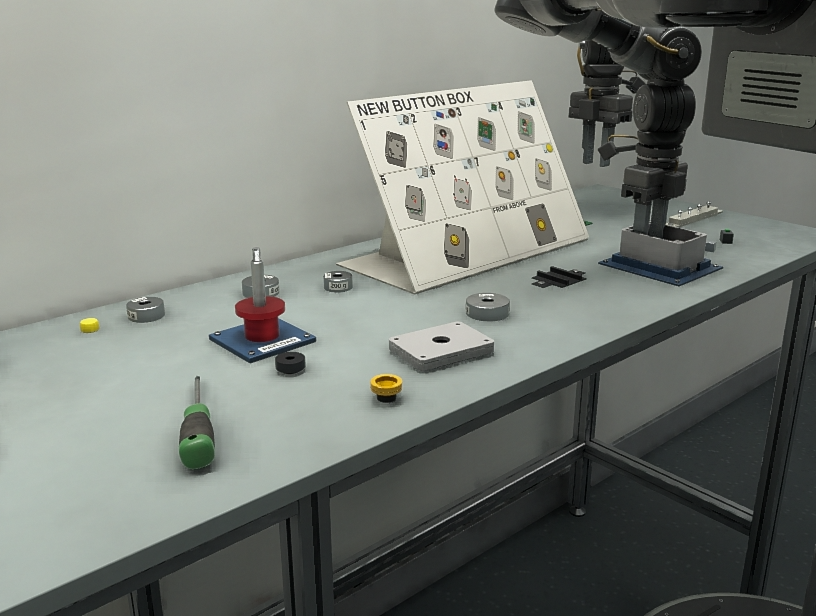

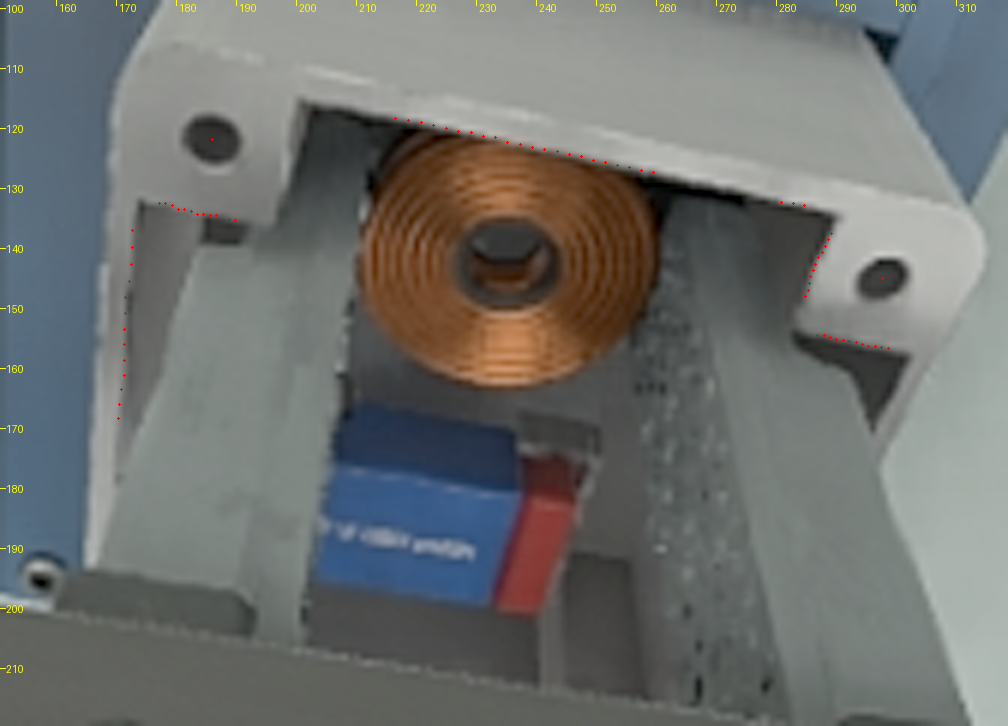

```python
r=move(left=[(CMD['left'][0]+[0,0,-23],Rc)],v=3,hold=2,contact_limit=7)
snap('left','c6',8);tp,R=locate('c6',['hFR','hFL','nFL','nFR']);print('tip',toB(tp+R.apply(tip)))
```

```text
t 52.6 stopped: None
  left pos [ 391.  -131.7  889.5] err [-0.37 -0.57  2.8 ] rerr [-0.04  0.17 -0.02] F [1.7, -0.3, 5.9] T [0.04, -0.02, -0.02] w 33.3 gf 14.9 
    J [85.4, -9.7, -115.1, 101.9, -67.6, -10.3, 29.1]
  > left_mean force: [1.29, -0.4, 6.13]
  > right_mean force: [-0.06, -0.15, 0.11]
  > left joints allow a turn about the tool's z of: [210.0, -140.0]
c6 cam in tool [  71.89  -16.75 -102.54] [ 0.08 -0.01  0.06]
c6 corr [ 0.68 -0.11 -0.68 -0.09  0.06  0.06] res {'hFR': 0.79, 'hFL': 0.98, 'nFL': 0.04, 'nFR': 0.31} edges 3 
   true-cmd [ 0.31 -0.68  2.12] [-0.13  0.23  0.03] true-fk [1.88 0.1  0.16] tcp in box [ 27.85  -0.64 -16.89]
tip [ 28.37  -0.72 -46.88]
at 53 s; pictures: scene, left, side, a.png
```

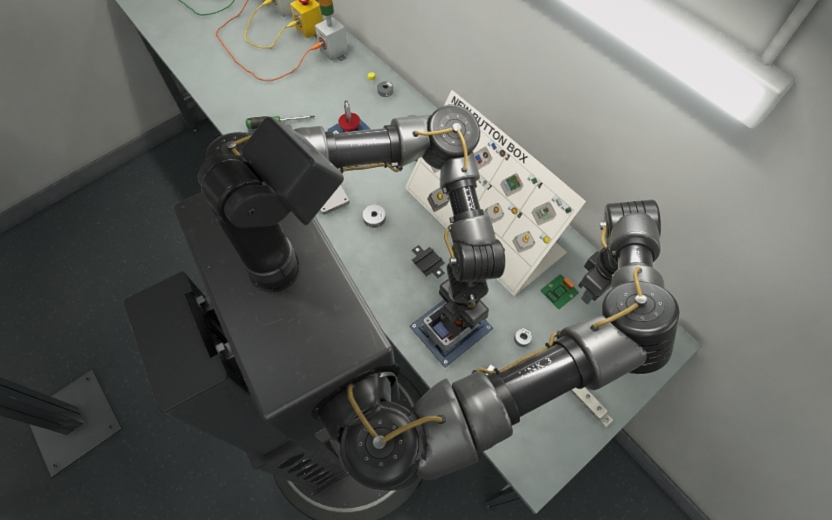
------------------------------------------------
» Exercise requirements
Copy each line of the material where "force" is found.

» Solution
  > left_mean force: [1.29, -0.4, 6.13]
  > right_mean force: [-0.06, -0.15, 0.11]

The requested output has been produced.